March 4, 2019

Making America Tax Greatly Again?

Taxes and Greatness

Promises have been made to "make America great again". So, when was America great before? That's been cleared up. It was the late 1940s and the 1950s. Whether or not one agrees with that assessment, at least that's the parameter that is proposed. Let's go with it. So, if we are to talk about "greatness" for America, we'd also need to consider how America's government ran things, and one thing that was very different from the current day was the structure of income taxes.

It just so happens that the people at the Tax Foundation have published all US tax brackets from 1913 to 2013, and those from 2014 to 2018 can be looked up from multiple sources. We can use this along with consumer price index information from the same years to literally draw a picture of total federal income tax load by income for the years 1913-2018.

What I did was to back-adjust incomes of $25k, $50k, $100k, $250k, $1M, $5M, $10M, and $50M in 2018 to the equivalent values of each prior year, via a fraction of the CPI for 2018 vs. that year. Then I calculated total federal income taxes to be paid (as a percentage of income) for that year and adjusted income, including the standardized exemption. Total income taxes paid is not the same thing as tax bracket, at least not in the USA. Instead, we have incremental taxing. A simple explanation: Suppose we have a tax system where the first $10,000 is subject to a zero percent rate. Up to $50,000 is subject to a 5% rate, and over $50,000 is hit with a 10% rate. How much would $100,000 be taxed? Is it $10,000? Nope. It is $0 (10% × $10,000) plus $2000 (5% × ($50,000 - $10,000)) plus $5,000 (10% × ($100,000 - %50,000)) = $7,000. That's 30% less than just applying the top rate to the total income. This, by the way, is why I consider anyone who only cites the top marginal tax rate of any year to be dishonest, stupid, or both.

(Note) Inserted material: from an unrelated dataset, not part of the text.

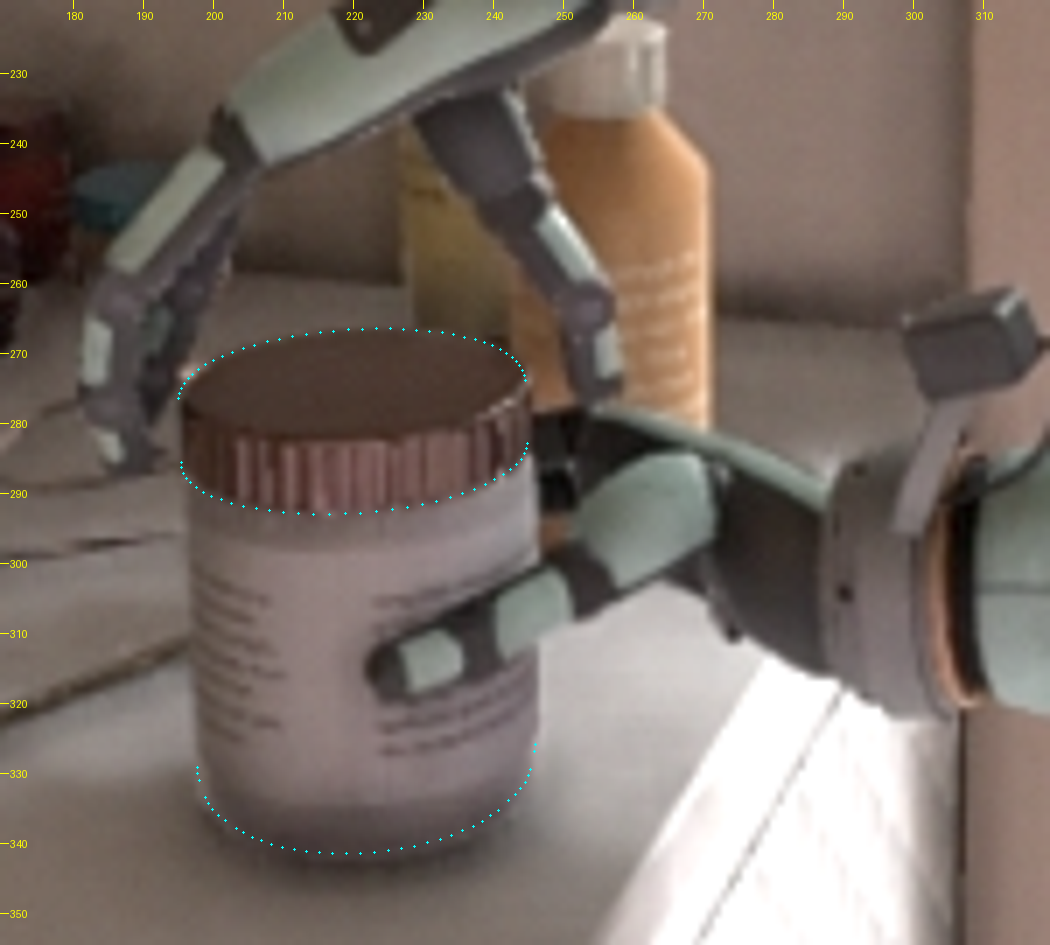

I used the rates and exemptions that would have been used each year by married couples filing jointly, no children. If someone wants to pay me my consulting rate, I'll be happy to make it more complicated.

Federal Income Tax as Percent of Total Income

Remember, that this is on CPI-adjusted income, or 2018 dollars, not nominal income for a year. For example, what would be calculated on $100,000 for 2018 was calculated on $10,665 for 1955 tax percentages. As I already mentioned, this is total final taxes as a percent of income, not just the highest marginal rate for that income. So, what you will notice is that total taxes on the wealthy were far higher during the era that America was "great" than they are in the present day. Indeed, if one takes the timeline of America's "decline" to begin in the 1960s and get ever worse as time goes on, as taxes on the wealthiest decline, so did America.

What is the take-home on this? I'm not claiming that high taxes on the wealthiest make everything "great". I'm also not saying that low tax rates on the wealthiest lead to "decline". If I have a take-home, it's that "greatness" as a package needs to look at all aspects of that package, and if one wants to replicate a long-lost supposed "golden age", one has to look at all aspects of that era and then decide if the costs are worth the alleged benefits.